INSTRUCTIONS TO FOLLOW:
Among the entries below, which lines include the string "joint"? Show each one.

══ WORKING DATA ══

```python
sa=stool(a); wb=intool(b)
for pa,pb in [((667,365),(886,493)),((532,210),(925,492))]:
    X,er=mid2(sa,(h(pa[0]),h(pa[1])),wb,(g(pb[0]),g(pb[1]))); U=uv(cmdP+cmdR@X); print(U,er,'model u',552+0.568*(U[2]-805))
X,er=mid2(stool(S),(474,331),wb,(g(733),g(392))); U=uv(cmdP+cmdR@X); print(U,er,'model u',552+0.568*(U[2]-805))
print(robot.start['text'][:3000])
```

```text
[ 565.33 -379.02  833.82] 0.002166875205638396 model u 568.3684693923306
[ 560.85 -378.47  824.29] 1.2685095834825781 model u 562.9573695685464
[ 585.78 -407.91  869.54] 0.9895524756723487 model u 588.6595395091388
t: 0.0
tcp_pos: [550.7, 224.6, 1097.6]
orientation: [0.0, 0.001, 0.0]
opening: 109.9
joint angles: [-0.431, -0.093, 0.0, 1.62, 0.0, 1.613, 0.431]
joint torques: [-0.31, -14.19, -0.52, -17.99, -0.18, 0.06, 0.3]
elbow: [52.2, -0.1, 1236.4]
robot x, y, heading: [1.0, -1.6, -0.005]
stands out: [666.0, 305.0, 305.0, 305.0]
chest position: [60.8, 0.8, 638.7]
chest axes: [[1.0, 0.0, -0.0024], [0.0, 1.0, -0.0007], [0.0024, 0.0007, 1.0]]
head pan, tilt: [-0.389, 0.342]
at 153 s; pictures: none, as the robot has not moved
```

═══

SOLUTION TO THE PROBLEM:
joint angles: [-0.431, -0.093, 0.0, 1.62, 0.0, 1.613, 0.431]
joint torques: [-0.31, -14.19, -0.52, -17.99, -0.18, 0.06, 0.3]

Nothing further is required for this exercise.